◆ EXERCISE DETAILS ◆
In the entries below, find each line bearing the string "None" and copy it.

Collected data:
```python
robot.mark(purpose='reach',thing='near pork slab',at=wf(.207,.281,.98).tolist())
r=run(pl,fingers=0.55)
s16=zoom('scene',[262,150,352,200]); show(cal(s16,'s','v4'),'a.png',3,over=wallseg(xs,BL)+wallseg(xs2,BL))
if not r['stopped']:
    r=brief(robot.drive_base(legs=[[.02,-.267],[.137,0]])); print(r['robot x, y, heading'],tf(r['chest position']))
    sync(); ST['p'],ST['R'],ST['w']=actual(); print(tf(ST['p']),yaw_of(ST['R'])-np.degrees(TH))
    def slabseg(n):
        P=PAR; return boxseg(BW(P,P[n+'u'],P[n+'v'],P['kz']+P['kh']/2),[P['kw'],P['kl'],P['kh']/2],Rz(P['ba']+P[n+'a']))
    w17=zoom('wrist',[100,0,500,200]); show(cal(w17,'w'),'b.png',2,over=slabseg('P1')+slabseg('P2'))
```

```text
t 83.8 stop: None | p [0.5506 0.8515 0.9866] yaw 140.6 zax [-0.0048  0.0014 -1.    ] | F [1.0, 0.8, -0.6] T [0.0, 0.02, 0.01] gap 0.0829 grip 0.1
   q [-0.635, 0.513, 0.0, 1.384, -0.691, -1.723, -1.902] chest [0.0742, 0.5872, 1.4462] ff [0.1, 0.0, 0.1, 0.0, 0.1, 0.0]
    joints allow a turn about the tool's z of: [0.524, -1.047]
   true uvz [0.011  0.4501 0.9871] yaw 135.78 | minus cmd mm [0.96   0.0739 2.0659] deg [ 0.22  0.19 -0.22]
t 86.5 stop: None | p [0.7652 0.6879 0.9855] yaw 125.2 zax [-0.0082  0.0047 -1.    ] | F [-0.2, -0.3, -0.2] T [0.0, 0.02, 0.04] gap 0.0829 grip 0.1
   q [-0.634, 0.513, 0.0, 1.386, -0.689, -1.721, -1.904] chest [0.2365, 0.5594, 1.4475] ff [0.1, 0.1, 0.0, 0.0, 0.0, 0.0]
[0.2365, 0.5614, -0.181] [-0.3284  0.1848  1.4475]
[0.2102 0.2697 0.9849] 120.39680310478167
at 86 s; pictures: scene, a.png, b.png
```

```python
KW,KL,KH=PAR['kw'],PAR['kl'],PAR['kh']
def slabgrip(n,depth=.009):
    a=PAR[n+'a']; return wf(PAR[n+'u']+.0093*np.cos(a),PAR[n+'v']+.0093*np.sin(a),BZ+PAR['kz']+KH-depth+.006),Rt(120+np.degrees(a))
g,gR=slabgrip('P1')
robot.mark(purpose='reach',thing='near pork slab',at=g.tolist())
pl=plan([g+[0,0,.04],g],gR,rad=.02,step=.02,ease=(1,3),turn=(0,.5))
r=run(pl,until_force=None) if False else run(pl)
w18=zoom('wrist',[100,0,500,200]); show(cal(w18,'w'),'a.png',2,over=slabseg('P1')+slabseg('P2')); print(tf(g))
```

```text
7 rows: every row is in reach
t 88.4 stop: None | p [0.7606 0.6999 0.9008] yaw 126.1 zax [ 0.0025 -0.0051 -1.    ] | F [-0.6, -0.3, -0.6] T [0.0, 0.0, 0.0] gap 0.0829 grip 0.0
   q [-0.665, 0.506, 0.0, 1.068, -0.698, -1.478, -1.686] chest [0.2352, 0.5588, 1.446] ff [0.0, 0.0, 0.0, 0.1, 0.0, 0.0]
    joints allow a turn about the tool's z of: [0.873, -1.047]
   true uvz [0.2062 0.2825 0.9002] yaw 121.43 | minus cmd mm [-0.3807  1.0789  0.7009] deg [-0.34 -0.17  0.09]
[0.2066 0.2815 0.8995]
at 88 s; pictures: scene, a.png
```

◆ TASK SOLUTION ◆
t 83.8 stop: None | p [0.5506 0.8515 0.9866] yaw 140.6 zax [-0.0048  0.0014 -1.    ] | F [1.0, 0.8, -0.6] T [0.0, 0.02, 0.01] gap 0.0829 grip 0.1
t 86.5 stop: None | p [0.7652 0.6879 0.9855] yaw 125.2 zax [-0.0082  0.0047 -1.    ] | F [-0.2, -0.3, -0.2] T [0.0, 0.02, 0.04] gap 0.0829 grip 0.1
r=run(pl,until_force=None) if False else run(pl)
t 88.4 stop: None | p [0.7606 0.6999 0.9008] yaw 126.1 zax [ 0.0025 -0.0051 -1.    ] | F [-0.6, -0.3, -0.6] T [0.0, 0.0, 0.0] gap 0.0829 grip 0.0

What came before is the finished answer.